CRISPRに新たなリスク、夢の遺伝子療法に暗雲

Cancer link casts pall over CRISPR CRISPRに新たなリスク、夢の遺伝子療法に暗雲

クリスパー(CRISPR)が、がんを引き起こす可能性が複数の論文で示されたことで、 遺伝子編集企業ビッグ3の株価が暴落した。 エディタス・メディシン(Editas Medicine)、クリスパー・セラピューティクス(CRISPR Therapeutics)、インテリア・セラピューティクス(Intellia Therapeutics)の株価が10%以上下落したのだ。 by Antonio Regalado2018.06.12

クリスパー(CRISPR)が、がんを引き起こす可能性が複数の論文で示されたことで、 遺伝子編集企業ビッグ3の株価が暴落した。 エディタス・メディシン(Editas Medicine)、クリスパー・セラピューティクス(CRISPR Therapeutics)、インテリア・セラピューティクス(Intellia Therapeutics)の株価が10%以上下落したのだ。

クリスパーはDNAを切断する。
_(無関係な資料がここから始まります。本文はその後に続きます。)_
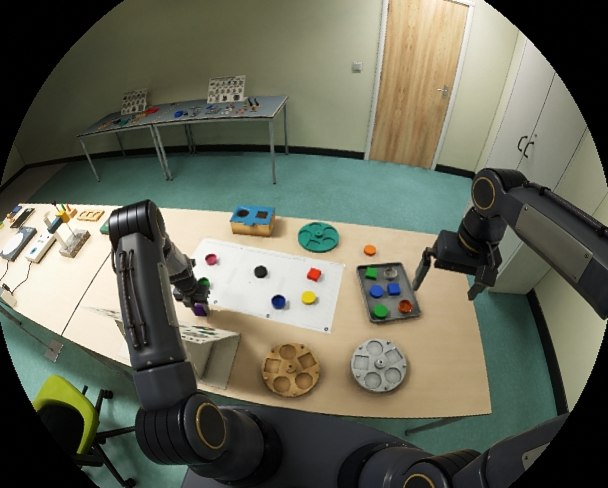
これが細胞にとってはあまり良くないことが明らかになった。 学術誌 『ネイチャー メディシン(Nature Medicine)』に掲載された2つの論文(「CRISPR–Cas9 genome editing induces a p53-mediated DNA damage response」「p53 inhibits CRISPR–Cas9 engineering in human pluripotent stem cells」)によると、クリスパーによって受けた損傷が、細胞を殺したり、増殖を止めたりする可能性があることが分かった。

問題なのは、クリスパーが「p53」遺伝子に欠陥がある細胞を殺す可能性は極めて低そうだということだ。p53は、そのがん抑制機能ゆえに「ゲノムの守護者」とも呼ばれる。つまりクリスパーは、がんになる可能性の高い細胞に対して生存優位性を与えてしまう可能性がある、と医科学メディアのスタット(Stat)は指摘している。

今回の新たな発見が、 米国食品医薬品局(FDA)が5月に、 クリスパー・セラピューティクスが予定していた治験を保留した理由のヒントになるかもしれない。 クリスパー・セラピューティクスは鎌状赤血球症を治療するための遺伝子療法として、クリスパーを使用する予定だった。